USA Maritime
- Formation: Circa. 2010; 16 years ago
- Type: Coalition
- Purpose: Advocate for American ship operators, maritime labor organizations and related maritime associations
- Location: United States;
- Region served: United States
- Chair: Brian Schoeneman
- Website: usamaritime.org

= USA Maritime =

American maritime coalition

USA Maritime is a coalition of American ship operators, maritime labor organizations and related maritime associations. The purpose of the coalition is to educate policy makers, the media, and the public about the U.S. merchant marine and the importance of the U.S. maritime industry to the military, economy, and homeland security of the United States.

==Merchant Marine==
The U.S. Maritime Administration utilizes a cargo preference program to maintain a viable fleet of U.S.-flagged ships operated by trained American sailors, also known as the merchant marine.

According to the Maritime Administration, the maintenance of militarily useful vessels and trained merchant seamen in peacetime provides an essential sealift capability which has been frequently called on by U.S. armed forces in times of war and in times of national emergency.

U.S. merchant sailors and carriers served in every major U.S. wartime effort including the Revolutionary War, World War II, and Iraq. On July 7, 2010, the USA Maritime Coalition submitted a letter to the Honorable David T. Matsuda in support of the required application of the Cargo Preference Act of 1954.

==Economy and food aid==
The U.S. Merchant Marine has played an integral role in the shipping of aid to developing, impoverished, or tragedy-stricken nations. Public Law 480, also known as Food for Peace, was signed into law in 1954 by President Dwight D. Eisenhower. Since then, the United States has shipped more than 100 million metric tons of aid to hungry people around the world.
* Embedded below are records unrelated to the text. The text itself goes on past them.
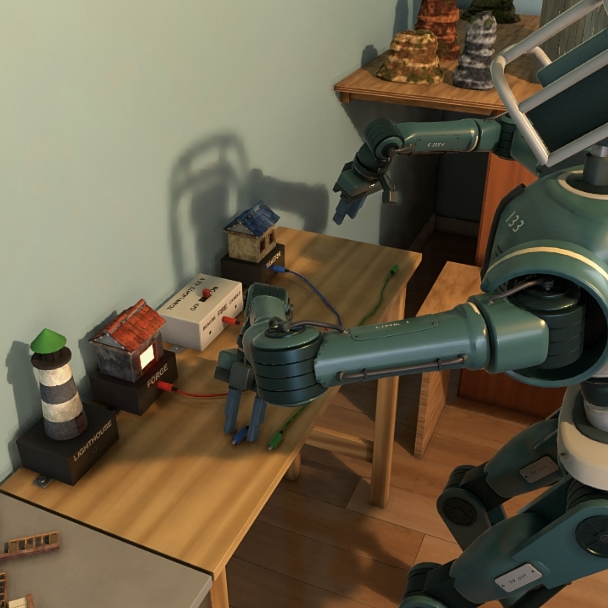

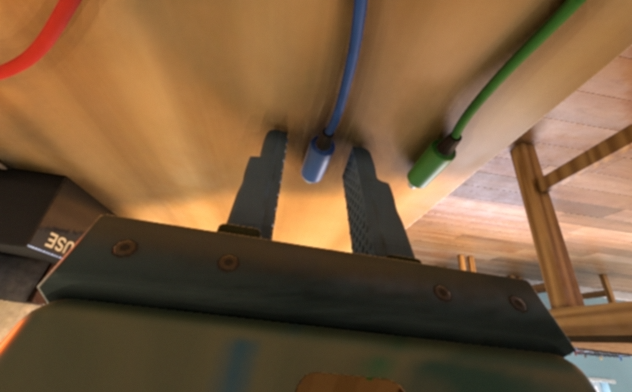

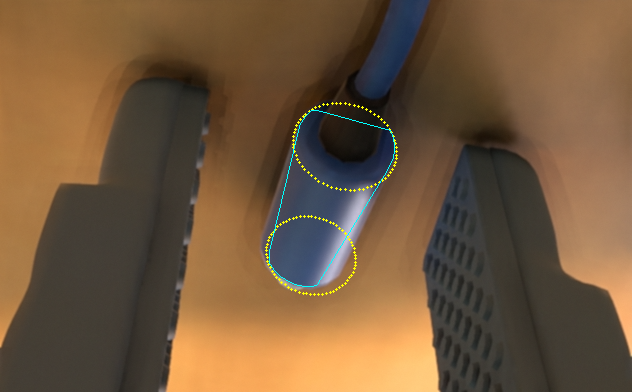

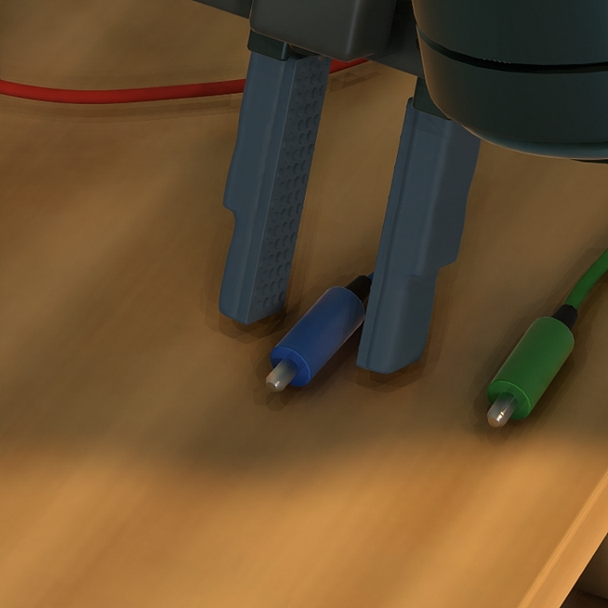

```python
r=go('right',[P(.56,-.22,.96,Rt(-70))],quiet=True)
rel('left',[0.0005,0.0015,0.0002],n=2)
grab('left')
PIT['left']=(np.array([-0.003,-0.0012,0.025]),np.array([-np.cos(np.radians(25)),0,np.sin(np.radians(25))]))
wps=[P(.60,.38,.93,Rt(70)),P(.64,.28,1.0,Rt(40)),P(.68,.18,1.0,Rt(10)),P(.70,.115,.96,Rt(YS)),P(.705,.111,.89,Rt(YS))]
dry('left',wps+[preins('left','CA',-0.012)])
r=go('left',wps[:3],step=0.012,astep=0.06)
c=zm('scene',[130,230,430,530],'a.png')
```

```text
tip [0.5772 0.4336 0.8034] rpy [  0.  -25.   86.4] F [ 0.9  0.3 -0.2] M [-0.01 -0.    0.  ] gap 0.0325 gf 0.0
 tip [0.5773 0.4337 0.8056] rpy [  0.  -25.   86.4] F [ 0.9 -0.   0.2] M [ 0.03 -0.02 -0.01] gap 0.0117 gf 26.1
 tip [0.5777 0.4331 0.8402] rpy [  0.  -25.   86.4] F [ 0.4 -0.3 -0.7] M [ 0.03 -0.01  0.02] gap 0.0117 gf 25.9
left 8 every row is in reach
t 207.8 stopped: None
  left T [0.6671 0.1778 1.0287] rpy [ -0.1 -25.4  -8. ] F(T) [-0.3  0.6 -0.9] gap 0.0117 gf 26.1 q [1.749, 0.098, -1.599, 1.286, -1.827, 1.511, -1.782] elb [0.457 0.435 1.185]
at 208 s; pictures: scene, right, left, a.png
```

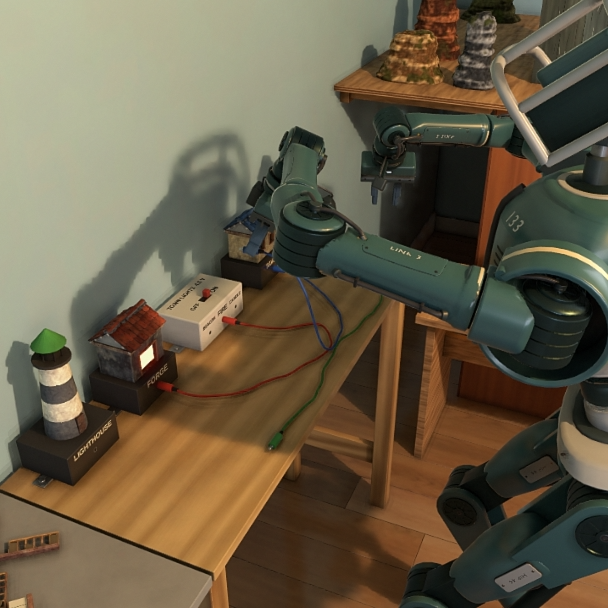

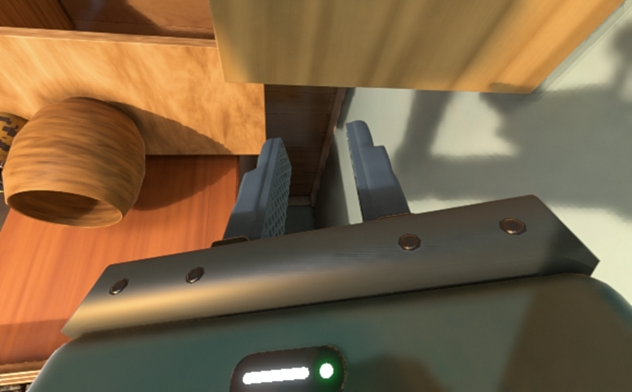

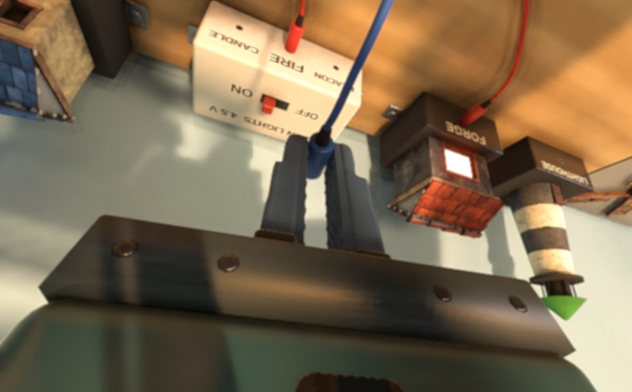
The Bureau of Labor Statistics notes that 11,500 U.S. jobs are directly involved in ocean freight. According to a 2010 report by USA Maritime and Promar International, these jobs result in more than 97,000 jobs in other parts of the U.S. economy. Furthermore, the shipping of food aid alone results in an output of more than $1.9 billion from U.S. industries and generates more than a half a million in earnings to U.S. households. Texas ports received the most benefit from shipping aid, with a total of 4,070 jobs generating $177 million in earnings.